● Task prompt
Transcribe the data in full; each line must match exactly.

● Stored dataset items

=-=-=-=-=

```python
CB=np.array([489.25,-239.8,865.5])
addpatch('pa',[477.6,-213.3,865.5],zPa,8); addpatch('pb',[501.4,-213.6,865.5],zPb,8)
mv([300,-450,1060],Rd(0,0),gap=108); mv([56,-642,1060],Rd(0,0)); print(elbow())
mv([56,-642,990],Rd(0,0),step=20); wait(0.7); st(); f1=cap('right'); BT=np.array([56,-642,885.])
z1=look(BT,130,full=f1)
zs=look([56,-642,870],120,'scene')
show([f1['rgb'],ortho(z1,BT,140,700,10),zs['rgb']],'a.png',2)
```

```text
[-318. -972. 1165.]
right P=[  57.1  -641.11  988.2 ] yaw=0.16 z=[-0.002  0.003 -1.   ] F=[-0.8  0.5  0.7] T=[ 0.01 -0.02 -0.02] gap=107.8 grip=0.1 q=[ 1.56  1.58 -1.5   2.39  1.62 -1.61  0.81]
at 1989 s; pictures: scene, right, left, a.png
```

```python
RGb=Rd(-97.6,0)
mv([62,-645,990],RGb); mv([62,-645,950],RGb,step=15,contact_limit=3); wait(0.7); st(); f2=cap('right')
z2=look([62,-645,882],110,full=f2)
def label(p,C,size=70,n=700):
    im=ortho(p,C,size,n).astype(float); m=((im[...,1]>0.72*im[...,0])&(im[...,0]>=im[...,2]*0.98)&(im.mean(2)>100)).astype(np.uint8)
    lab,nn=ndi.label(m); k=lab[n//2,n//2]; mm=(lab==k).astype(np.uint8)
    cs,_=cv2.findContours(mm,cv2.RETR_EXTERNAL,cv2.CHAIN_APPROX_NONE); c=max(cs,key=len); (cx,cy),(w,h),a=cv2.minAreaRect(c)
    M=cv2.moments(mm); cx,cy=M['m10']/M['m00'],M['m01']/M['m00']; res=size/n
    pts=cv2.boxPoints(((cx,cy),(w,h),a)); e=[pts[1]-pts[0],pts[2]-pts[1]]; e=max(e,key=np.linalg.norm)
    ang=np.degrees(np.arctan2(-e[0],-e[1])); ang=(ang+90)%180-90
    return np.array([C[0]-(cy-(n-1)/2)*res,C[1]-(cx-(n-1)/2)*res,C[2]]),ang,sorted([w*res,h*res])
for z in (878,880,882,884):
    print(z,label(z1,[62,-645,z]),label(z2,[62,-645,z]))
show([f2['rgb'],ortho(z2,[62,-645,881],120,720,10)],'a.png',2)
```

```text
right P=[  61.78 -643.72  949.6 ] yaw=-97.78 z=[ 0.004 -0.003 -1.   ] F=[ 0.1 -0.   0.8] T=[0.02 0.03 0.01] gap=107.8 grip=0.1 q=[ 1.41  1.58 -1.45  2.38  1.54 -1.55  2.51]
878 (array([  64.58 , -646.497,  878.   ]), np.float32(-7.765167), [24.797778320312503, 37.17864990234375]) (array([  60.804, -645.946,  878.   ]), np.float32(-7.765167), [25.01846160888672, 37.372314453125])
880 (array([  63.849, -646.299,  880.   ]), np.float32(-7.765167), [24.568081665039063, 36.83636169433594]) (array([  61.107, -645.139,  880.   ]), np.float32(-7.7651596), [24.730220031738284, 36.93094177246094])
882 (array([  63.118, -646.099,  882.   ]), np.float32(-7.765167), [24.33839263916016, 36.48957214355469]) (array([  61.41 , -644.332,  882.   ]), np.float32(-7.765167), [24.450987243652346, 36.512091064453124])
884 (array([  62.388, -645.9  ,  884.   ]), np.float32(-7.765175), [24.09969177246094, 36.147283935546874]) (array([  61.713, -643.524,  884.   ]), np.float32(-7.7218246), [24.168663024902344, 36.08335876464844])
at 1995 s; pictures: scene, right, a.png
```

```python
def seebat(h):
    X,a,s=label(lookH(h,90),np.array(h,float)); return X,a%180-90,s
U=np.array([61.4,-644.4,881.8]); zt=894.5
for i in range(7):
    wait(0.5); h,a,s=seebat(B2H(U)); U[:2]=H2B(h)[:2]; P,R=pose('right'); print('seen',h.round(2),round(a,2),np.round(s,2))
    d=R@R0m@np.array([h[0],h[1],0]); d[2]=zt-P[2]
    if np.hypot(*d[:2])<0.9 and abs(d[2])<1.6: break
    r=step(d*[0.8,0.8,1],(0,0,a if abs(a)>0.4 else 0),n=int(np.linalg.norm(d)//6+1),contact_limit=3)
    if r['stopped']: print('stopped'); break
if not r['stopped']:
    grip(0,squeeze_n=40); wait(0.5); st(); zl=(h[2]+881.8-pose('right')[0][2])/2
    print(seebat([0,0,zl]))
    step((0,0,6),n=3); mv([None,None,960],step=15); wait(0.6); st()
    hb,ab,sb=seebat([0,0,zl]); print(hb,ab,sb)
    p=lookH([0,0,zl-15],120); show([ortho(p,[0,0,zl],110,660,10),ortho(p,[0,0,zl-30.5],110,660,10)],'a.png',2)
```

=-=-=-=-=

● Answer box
```python
CB=np.array([489.25,-239.8,865.5])
addpatch('pa',[477.6,-213.3,865.5],zPa,8); addpatch('pb',[501.4,-213.6,865.5],zPb,8)
mv([300,-450,1060],Rd(0,0),gap=108); mv([56,-642,1060],Rd(0,0)); print(elbow())
mv([56,-642,990],Rd(0,0),step=20); wait(0.7); st(); f1=cap('right'); BT=np.array([56,-642,885.])
z1=look(BT,130,full=f1)
zs=look([56,-642,870],120,'scene')
show([f1['rgb'],ortho(z1,BT,140,700,10),zs['rgb']],'a.png',2)
```

```text
[-318. -972. 1165.]
right P=[  57.1  -641.11  988.2 ] yaw=0.16 z=[-0.002  0.003 -1.   ] F=[-0.8  0.5  0.7] T=[ 0.01 -0.02 -0.02] gap=107.8 grip=0.1 q=[ 1.56  1.58 -1.5   2.39  1.62 -1.61  0.81]
at 1989 s; pictures: scene, right, left, a.png
```

```python
RGb=Rd(-97.6,0)
mv([62,-645,990],RGb); mv([62,-645,950],RGb,step=15,contact_limit=3); wait(0.7); st(); f2=cap('right')
z2=look([62,-645,882],110,full=f2)
def label(p,C,size=70,n=700):
    im=ortho(p,C,size,n).astype(float); m=((im[...,1]>0.72*im[...,0])&(im[...,0]>=im[...,2]*0.98)&(im.mean(2)>100)).astype(np.uint8)
    lab,nn=ndi.label(m); k=lab[n//2,n//2]; mm=(lab==k).astype(np.uint8)
    cs,_=cv2.findContours(mm,cv2.RETR_EXTERNAL,cv2.CHAIN_APPROX_NONE); c=max(cs,key=len); (cx,cy),(w,h),a=cv2.minAreaRect(c)
    M=cv2.moments(mm); cx,cy=M['m10']/M['m00'],M['m01']/M['m00']; res=size/n
    pts=cv2.boxPoints(((cx,cy),(w,h),a)); e=[pts[1]-pts[0],pts[2]-pts[1]]; e=max(e,key=np.linalg.norm)
    ang=np.degrees(np.arctan2(-e[0],-e[1])); ang=(ang+90)%180-90
    return np.array([C[0]-(cy-(n-1)/2)*res,C[1]-(cx-(n-1)/2)*res,C[2]]),ang,sorted([w*res,h*res])
for z in (878,880,882,884):
    print(z,label(z1,[62,-645,z]),label(z2,[62,-645,z]))
show([f2['rgb'],ortho(z2,[62,-645,881],120,720,10)],'a.png',2)
```

```text
right P=[  61.78 -643.72  949.6 ] yaw=-97.78 z=[ 0.004 -0.003 -1.   ] F=[ 0.1 -0.   0.8] T=[0.02 0.03 0.01] gap=107.8 grip=0.1 q=[ 1.41  1.58 -1.45  2.38  1.54 -1.55  2.51]
878 (array([  64.58 , -646.497,  878.   ]), np.float32(-7.765167), [24.797778320312503, 37.17864990234375]) (array([  60.804, -645.946,  878.   ]), np.float32(-7.765167), [25.01846160888672, 37.372314453125])
880 (array([  63.849, -646.299,  880.   ]), np.float32(-7.765167), [24.568081665039063, 36.83636169433594]) (array([  61.107, -645.139,  880.   ]), np.float32(-7.7651596), [24.730220031738284, 36.93094177246094])
882 (array([  63.118, -646.099,  882.   ]), np.float32(-7.765167), [24.33839263916016, 36.48957214355469]) (array([  61.41 , -644.332,  882.   ]), np.float32(-7.765167), [24.450987243652346, 36.512091064453124])
884 (array([  62.388, -645.9  ,  884.   ]), np.float32(-7.765175), [24.09969177246094, 36.147283935546874]) (array([  61.713, -643.524,  884.   ]), np.float32(-7.7218246), [24.168663024902344, 36.08335876464844])
at 1995 s; pictures: scene, right, a.png
```

```python
def seebat(h):
    X,a,s=label(lookH(h,90),np.array(h,float)); return X,a%180-90,s
U=np.array([61.4,-644.4,881.8]); zt=894.5
for i in range(7):
    wait(0.5); h,a,s=seebat(B2H(U)); U[:2]=H2B(h)[:2]; P,R=pose('right'); print('seen',h.round(2),round(a,2),np.round(s,2))
    d=R@R0m@np.array([h[0],h[1],0]); d[2]=zt-P[2]
    if np.hypot(*d[:2])<0.9 and abs(d[2])<1.6: break
    r=step(d*[0.8,0.8,1],(0,0,a if abs(a)>0.4 else 0),n=int(np.linalg.norm(d)//6+1),contact_limit=3)
    if r['stopped']: print('stopped'); break
if not r['stopped']:
    grip(0,squeeze_n=40); wait(0.5); st(); zl=(h[2]+881.8-pose('right')[0][2])/2
    print(seebat([0,0,zl]))
    step((0,0,6),n=3); mv([None,None,960],step=15); wait(0.6); st()
    hb,ab,sb=seebat([0,0,zl]); print(hb,ab,sb)
    p=lookH([0,0,zl-15],120); show([ortho(p,[0,0,zl],110,660,10),ortho(p,[0,0,zl-30.5],110,660,10)],'a.png',2)
```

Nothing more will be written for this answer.